BEIJING - During a speech at the "High-level meeting on the role of banking and banking supervision in financial stability" held in Beijing, Nout Wellink, president of the Netherlands Bank and chairman of the Basel Committee on Banking Supervision, set out the Committee's response to the global financial crisis.

Its primary mission is to strengthen capital buffers and help contain leverage, while ensuring risk management practices improve. It also aims to help promote stronger governance practices, limit risk concentration within and across banking institutions, and strengthen market transparency
Wellink set out the building blocks of the committee's strategy to achieve these aims.

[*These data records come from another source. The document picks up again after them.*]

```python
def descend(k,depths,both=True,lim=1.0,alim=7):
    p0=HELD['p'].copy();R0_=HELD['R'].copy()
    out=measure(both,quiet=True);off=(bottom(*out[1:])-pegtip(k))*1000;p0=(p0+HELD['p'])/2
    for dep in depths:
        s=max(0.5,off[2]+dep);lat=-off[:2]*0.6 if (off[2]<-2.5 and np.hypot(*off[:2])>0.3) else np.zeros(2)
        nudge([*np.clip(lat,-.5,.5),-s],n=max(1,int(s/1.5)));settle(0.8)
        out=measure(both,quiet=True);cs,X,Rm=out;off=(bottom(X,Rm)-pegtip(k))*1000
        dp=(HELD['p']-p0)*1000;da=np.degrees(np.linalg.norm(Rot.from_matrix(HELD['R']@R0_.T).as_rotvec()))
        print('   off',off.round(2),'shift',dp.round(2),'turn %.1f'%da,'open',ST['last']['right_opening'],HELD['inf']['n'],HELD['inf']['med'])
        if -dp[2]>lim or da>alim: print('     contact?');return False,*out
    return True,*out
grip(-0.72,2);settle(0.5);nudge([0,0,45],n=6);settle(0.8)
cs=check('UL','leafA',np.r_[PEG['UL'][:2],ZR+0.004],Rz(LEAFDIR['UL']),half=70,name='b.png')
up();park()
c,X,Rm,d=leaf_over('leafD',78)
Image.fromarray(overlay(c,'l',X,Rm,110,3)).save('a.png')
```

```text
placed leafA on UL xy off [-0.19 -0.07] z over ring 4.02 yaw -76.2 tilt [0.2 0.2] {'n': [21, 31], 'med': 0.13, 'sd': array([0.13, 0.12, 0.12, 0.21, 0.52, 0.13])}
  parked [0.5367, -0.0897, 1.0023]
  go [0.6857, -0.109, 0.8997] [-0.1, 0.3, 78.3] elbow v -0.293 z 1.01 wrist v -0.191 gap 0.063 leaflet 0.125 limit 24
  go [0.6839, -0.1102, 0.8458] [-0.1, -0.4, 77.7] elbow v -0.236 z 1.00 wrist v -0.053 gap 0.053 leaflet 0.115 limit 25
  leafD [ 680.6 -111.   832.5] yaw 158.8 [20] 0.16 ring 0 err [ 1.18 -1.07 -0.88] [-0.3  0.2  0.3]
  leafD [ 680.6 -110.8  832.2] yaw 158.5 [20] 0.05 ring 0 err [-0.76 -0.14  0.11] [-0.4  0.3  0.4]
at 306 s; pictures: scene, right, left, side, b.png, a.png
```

These include strengthening the risk capture of the Basel II framework (in particular for trading book and off-balance sheet exposures), enhancing the quality of Tier I capital, building additional shock absorbers into the capital framework that can be drawn upon during periods of stress, evaluating the need to supplement risk-based measures with simple gross measures of exposure in both prudential and risk management frameworks, strengthening supervisory frameworks to assess the soundness of funding liquidity at cross-border banks, leveraging Basel II to strengthen risk management and governance practices at banks, strengthening counterparty credit risk capital, risk management and disclosure at banks, and promoting globally co-ordinated supervisory follow-up exercises to ensure implementation of supervisory and industry sound principles.

Wellink said: "Ultimately, our goal is to help ensure the banking sector serves its traditional role as a shock absorber to the financial system, rather than an amplifier of risk between the financial sector and the real economy."

He also stated the Basel Committee expects to issue proposals on a several of these topics for public consultation in early 2009.